Lupakan, semua hanya akan bertambah buruk kalau dia meneruskan semua ingatan itu. Tentang Sofia, atau tentang koki restaurant yang gedungnya ada di seberang hotel, dan juga ingatan tentang tawa mereka yang terdengar begitu akrab. Jika tidak, Nazam sungguh akan gila.

***

Nazam pergi menyusul Sofia setelah bisa sedikit meredakan gejolak amrahnya. Serius, kali ini dia ingin meminta maaf. Meski Nazam sendiri tahu tak akan mudah mendapat maaf dari Sofia setelah perlakuan kasar itu terjadi.

Terpaksa, meski Nazam benci menginjakkan kaki di restaurant itu lagi, ia harus ke sana untuk mengejar Sofia. Akan tetapi, jangankan punya kesempatan untuk minta maaf, ketika ia telah bertemu mata dari jarak terjauhnya saja, wanita itu memilih pergi dari tempat duduknya.

"Kamu sungguh marah, Sofia? Serius?" Nazam membuntuti ke mana langkah kaki Sofia. Namun, tiba-tiba terhenti ketika melihat seorang laki-laki menyapa istrinya dengan senyum paling menyebalkan menurut Nazam.
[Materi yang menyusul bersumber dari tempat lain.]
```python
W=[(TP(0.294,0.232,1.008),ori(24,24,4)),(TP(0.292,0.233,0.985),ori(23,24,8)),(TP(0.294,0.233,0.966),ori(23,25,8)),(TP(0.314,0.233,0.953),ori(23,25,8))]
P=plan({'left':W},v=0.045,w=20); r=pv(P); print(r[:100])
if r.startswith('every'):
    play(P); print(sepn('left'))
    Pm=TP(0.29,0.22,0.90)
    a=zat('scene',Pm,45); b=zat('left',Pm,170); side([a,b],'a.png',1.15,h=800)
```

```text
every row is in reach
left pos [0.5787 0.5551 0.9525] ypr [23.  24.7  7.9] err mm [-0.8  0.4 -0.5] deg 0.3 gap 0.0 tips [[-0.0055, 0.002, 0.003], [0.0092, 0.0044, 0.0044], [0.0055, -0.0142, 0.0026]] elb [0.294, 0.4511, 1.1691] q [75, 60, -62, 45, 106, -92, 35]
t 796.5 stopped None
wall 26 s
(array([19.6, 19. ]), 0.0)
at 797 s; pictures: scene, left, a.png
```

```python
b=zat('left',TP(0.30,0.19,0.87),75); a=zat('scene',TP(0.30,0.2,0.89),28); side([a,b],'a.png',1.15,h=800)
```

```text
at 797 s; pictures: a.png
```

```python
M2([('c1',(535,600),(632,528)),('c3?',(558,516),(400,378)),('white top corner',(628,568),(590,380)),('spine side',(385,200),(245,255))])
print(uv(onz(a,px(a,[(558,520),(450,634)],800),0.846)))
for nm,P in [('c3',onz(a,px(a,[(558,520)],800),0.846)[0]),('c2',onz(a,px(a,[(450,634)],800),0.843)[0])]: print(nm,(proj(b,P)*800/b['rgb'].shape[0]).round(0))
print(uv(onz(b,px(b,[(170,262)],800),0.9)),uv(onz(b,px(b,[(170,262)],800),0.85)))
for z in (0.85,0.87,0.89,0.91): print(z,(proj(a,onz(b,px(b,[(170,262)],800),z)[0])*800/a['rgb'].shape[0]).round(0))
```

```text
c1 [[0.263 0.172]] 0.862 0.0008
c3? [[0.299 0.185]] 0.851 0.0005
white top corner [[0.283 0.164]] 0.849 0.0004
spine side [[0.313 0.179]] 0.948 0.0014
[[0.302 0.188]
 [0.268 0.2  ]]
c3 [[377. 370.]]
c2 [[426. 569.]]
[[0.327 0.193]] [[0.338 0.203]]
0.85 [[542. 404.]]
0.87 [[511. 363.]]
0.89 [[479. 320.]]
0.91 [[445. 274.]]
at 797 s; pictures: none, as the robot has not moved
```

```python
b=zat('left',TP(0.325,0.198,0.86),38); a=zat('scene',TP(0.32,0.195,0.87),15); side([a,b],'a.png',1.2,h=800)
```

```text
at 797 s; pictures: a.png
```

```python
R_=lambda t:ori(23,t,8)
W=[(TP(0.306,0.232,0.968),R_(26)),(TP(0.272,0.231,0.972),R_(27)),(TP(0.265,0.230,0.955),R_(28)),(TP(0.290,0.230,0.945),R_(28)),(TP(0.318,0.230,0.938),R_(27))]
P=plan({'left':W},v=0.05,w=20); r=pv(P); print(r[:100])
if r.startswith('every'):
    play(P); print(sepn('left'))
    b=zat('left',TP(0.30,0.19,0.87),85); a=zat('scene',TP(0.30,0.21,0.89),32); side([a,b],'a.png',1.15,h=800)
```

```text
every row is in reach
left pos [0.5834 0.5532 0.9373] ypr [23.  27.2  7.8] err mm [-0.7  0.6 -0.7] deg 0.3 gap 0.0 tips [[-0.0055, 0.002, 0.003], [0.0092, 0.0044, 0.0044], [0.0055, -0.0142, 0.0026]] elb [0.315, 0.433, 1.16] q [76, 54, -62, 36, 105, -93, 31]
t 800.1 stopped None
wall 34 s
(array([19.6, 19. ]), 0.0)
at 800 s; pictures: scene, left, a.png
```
"Bukankah itu si koki? Kenapa dia ada di sana dan lagi-lagi menggoda istriku!" Nazam segera menghampiri.

Sofia melihat Nazam dan bermaksud pergi.

"Sofia, berhenti di situ!" Namun, suara lantangnya menghentikan langkah kaki Sofia. Segera setelah jarak sudah dekat, Nazam menarik tangan wanita itu tanpa melepas pandangan kepada Raska.

Tampak bola api membara di mata Nazam. Kemarahan yang sebelumnya berhasil ia redam kini kembali berkobar.